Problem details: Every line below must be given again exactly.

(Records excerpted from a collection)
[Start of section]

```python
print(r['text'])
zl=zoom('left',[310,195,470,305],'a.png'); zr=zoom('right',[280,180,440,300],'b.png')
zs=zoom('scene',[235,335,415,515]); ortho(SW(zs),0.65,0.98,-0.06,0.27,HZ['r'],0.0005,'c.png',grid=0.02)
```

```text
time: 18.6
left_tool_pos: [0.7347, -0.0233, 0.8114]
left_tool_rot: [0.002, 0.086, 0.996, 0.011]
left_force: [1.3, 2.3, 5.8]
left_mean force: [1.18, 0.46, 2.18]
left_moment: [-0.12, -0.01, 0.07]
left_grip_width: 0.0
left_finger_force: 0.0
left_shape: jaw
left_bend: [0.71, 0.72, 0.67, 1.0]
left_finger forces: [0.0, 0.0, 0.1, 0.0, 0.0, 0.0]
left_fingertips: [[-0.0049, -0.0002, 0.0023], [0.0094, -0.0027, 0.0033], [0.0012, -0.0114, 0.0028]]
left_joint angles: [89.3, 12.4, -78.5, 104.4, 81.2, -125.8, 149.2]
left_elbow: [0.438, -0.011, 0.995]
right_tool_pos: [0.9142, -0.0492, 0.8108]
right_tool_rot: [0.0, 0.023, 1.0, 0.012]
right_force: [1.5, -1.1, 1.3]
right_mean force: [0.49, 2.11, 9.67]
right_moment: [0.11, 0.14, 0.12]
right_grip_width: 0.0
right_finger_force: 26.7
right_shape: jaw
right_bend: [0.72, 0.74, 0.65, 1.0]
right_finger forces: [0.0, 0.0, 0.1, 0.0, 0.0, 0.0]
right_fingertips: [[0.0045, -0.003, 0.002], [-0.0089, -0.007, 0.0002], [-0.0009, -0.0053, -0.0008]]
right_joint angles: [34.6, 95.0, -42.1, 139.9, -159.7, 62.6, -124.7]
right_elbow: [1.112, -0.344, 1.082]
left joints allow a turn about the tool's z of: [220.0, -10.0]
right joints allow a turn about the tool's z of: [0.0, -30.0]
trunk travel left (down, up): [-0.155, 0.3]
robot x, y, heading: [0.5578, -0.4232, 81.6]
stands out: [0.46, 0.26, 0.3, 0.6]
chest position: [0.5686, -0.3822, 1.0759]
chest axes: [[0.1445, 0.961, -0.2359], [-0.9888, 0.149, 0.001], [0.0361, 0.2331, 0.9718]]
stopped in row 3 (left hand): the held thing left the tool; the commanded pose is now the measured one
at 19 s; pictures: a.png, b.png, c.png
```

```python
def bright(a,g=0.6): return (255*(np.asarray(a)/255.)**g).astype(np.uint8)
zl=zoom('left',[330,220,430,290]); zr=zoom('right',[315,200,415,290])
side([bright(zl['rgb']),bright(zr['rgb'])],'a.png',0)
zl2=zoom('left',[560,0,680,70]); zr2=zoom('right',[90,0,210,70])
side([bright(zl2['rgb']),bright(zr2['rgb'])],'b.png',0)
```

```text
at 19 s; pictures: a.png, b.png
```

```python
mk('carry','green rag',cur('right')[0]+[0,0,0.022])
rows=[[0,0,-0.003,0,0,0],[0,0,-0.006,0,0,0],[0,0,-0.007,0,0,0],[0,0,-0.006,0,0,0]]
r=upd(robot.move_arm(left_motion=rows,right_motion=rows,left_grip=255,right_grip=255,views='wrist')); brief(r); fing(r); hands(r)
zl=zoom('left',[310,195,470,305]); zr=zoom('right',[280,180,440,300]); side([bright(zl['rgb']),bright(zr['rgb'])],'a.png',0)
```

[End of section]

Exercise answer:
```python
print(r['text'])
zl=zoom('left',[310,195,470,305],'a.png'); zr=zoom('right',[280,180,440,300],'b.png')
zs=zoom('scene',[235,335,415,515]); ortho(SW(zs),0.65,0.98,-0.06,0.27,HZ['r'],0.0005,'c.png',grid=0.02)
```

```text
time: 18.6
left_tool_pos: [0.7347, -0.0233, 0.8114]
left_tool_rot: [0.002, 0.086, 0.996, 0.011]
left_force: [1.3, 2.3, 5.8]
left_mean force: [1.18, 0.46, 2.18]
left_moment: [-0.12, -0.01, 0.07]
left_grip_width: 0.0
left_finger_force: 0.0
left_shape: jaw
left_bend: [0.71, 0.72, 0.67, 1.0]
left_finger forces: [0.0, 0.0, 0.1, 0.0, 0.0, 0.0]
left_fingertips: [[-0.0049, -0.0002, 0.0023], [0.0094, -0.0027, 0.0033], [0.0012, -0.0114, 0.0028]]
left_joint angles: [89.3, 12.4, -78.5, 104.4, 81.2, -125.8, 149.2]
left_elbow: [0.438, -0.011, 0.995]
right_tool_pos: [0.9142, -0.0492, 0.8108]
right_tool_rot: [0.0, 0.023, 1.0, 0.012]
right_force: [1.5, -1.1, 1.3]
right_mean force: [0.49, 2.11, 9.67]
right_moment: [0.11, 0.14, 0.12]
right_grip_width: 0.0
right_finger_force: 26.7
right_shape: jaw
right_bend: [0.72, 0.74, 0.65, 1.0]
right_finger forces: [0.0, 0.0, 0.1, 0.0, 0.0, 0.0]
right_fingertips: [[0.0045, -0.003, 0.002], [-0.0089, -0.007, 0.0002], [-0.0009, -0.0053, -0.0008]]
right_joint angles: [34.6, 95.0, -42.1, 139.9, -159.7, 62.6, -124.7]
right_elbow: [1.112, -0.344, 1.082]
left joints allow a turn about the tool's z of: [220.0, -10.0]
right joints allow a turn about the tool's z of: [0.0, -30.0]
trunk travel left (down, up): [-0.155, 0.3]
robot x, y, heading: [0.5578, -0.4232, 81.6]
stands out: [0.46, 0.26, 0.3, 0.6]
chest position: [0.5686, -0.3822, 1.0759]
chest axes: [[0.1445, 0.961, -0.2359], [-0.9888, 0.149, 0.001], [0.0361, 0.2331, 0.9718]]
stopped in row 3 (left hand): the held thing left the tool; the commanded pose is now the measured one
at 19 s; pictures: a.png, b.png, c.png
```

```python
def bright(a,g=0.6): return (255*(np.asarray(a)/255.)**g).astype(np.uint8)
zl=zoom('left',[330,220,430,290]); zr=zoom('right',[315,200,415,290])
side([bright(zl['rgb']),bright(zr['rgb'])],'a.png',0)
zl2=zoom('left',[560,0,680,70]); zr2=zoom('right',[90,0,210,70])
side([bright(zl2['rgb']),bright(zr2['rgb'])],'b.png',0)
```

```text
at 19 s; pictures: a.png, b.png
```

```python
mk('carry','green rag',cur('right')[0]+[0,0,0.022])
rows=[[0,0,-0.003,0,0,0],[0,0,-0.006,0,0,0],[0,0,-0.007,0,0,0],[0,0,-0.006,0,0,0]]
r=upd(robot.move_arm(left_motion=rows,right_motion=rows,left_grip=255,right_grip=255,views='wrist')); brief(r); fing(r); hands(r)
zl=zoom('left',[310,195,470,305]); zr=zoom('right',[280,180,440,300]); side([bright(zl['rgb']),bright(zr['rgb'])],'a.png',0)
```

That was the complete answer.